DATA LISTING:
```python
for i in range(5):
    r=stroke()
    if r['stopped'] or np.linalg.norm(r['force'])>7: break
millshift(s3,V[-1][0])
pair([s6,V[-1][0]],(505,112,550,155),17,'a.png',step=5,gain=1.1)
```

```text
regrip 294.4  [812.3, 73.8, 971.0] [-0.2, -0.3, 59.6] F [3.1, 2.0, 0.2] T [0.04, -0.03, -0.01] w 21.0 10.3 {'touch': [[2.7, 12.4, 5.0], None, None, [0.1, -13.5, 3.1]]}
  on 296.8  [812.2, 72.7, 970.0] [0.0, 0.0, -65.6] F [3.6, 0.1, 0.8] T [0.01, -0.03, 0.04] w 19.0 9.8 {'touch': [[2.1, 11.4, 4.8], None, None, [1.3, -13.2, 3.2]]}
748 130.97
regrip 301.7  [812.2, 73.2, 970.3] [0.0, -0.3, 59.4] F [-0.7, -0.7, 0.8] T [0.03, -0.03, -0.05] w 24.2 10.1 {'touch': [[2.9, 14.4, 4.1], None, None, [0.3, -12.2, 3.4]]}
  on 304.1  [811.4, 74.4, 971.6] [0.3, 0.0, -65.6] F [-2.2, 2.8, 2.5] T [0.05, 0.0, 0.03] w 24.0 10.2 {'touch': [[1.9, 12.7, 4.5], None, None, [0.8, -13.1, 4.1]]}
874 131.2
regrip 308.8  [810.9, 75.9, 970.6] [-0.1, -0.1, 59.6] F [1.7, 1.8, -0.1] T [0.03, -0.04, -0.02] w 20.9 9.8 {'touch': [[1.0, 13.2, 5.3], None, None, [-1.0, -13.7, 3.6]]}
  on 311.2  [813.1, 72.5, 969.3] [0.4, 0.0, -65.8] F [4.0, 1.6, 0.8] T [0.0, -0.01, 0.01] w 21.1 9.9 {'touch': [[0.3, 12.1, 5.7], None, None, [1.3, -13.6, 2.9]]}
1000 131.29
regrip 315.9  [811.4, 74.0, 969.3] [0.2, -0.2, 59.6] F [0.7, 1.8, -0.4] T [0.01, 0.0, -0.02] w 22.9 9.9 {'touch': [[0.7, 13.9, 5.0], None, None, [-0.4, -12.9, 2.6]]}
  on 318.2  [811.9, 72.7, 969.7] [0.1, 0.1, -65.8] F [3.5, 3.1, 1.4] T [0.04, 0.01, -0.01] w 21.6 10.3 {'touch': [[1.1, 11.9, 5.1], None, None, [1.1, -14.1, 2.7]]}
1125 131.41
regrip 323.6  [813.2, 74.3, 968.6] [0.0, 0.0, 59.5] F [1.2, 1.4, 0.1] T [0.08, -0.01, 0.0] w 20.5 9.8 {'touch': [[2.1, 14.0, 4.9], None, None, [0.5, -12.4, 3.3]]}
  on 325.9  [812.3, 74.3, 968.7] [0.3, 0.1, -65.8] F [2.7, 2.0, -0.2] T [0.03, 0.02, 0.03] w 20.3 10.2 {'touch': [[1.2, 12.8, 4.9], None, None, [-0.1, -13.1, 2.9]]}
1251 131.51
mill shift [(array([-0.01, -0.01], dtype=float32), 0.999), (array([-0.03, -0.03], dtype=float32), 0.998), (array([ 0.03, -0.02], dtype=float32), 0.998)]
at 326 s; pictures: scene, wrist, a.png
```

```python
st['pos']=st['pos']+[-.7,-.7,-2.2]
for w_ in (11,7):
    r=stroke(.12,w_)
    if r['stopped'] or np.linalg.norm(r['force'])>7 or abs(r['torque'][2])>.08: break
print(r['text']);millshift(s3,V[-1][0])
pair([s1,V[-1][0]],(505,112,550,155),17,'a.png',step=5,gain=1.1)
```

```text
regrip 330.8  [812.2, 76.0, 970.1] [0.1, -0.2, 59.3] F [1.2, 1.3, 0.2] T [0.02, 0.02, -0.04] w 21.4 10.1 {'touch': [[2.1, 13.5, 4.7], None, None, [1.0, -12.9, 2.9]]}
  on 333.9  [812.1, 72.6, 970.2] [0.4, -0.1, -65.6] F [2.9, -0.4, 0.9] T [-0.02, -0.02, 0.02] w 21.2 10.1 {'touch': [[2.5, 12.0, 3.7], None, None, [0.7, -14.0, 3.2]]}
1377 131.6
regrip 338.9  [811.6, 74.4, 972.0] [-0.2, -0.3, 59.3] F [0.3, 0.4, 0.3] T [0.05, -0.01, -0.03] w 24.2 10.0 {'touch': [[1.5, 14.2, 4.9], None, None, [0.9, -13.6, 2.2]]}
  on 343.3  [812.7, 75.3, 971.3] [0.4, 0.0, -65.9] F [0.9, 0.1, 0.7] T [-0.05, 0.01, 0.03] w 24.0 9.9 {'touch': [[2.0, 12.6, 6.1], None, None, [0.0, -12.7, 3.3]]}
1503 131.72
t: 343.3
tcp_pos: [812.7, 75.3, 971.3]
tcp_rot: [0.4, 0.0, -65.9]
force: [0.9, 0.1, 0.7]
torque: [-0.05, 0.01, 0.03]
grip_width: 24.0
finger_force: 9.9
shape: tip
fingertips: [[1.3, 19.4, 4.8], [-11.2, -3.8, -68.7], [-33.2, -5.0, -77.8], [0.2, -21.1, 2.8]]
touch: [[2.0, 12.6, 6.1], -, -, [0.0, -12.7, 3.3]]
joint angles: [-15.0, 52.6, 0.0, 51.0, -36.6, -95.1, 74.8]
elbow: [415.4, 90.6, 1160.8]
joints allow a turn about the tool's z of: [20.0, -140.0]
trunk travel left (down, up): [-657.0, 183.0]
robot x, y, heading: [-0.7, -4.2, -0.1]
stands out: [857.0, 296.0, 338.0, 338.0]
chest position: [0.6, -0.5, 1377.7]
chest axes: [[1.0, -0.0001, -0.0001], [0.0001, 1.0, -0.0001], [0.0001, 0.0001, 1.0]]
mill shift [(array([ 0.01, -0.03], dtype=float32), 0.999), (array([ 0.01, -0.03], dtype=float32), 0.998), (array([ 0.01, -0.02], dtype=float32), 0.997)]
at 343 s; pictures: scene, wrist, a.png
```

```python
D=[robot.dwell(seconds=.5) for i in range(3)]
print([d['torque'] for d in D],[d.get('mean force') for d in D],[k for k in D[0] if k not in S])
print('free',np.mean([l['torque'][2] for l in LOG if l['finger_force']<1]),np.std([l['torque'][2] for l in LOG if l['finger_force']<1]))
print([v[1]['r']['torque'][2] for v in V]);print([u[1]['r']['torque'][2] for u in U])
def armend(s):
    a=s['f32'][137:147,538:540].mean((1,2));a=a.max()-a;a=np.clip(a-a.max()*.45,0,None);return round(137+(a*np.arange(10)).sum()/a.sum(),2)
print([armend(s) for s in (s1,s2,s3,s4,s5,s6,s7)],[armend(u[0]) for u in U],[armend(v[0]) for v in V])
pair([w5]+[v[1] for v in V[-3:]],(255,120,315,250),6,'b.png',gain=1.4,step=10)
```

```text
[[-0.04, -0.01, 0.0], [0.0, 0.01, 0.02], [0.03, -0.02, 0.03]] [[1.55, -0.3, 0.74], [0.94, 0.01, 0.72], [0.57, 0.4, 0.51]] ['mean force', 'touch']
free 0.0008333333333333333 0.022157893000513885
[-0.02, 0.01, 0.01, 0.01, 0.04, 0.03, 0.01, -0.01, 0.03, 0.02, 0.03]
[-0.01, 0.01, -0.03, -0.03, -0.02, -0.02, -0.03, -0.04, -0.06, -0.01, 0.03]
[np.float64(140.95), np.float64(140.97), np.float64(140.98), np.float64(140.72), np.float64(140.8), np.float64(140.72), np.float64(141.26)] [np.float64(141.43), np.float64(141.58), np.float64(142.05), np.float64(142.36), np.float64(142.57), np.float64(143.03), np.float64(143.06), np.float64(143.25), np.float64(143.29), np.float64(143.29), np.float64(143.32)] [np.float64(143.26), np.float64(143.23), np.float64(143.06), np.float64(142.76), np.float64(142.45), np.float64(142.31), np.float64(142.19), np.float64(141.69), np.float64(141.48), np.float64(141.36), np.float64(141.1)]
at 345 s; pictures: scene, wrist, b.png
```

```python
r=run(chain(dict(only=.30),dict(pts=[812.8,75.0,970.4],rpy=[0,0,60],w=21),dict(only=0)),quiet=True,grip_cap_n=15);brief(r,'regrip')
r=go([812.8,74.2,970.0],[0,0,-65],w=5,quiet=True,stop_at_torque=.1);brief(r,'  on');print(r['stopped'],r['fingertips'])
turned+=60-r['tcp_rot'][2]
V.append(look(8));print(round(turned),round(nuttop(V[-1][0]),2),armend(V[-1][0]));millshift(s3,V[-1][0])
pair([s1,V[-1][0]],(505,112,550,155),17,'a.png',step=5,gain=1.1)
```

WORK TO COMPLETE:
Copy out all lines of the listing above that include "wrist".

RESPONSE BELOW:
at 326 s; pictures: scene, wrist, a.png
at 343 s; pictures: scene, wrist, a.png
at 345 s; pictures: scene, wrist, b.png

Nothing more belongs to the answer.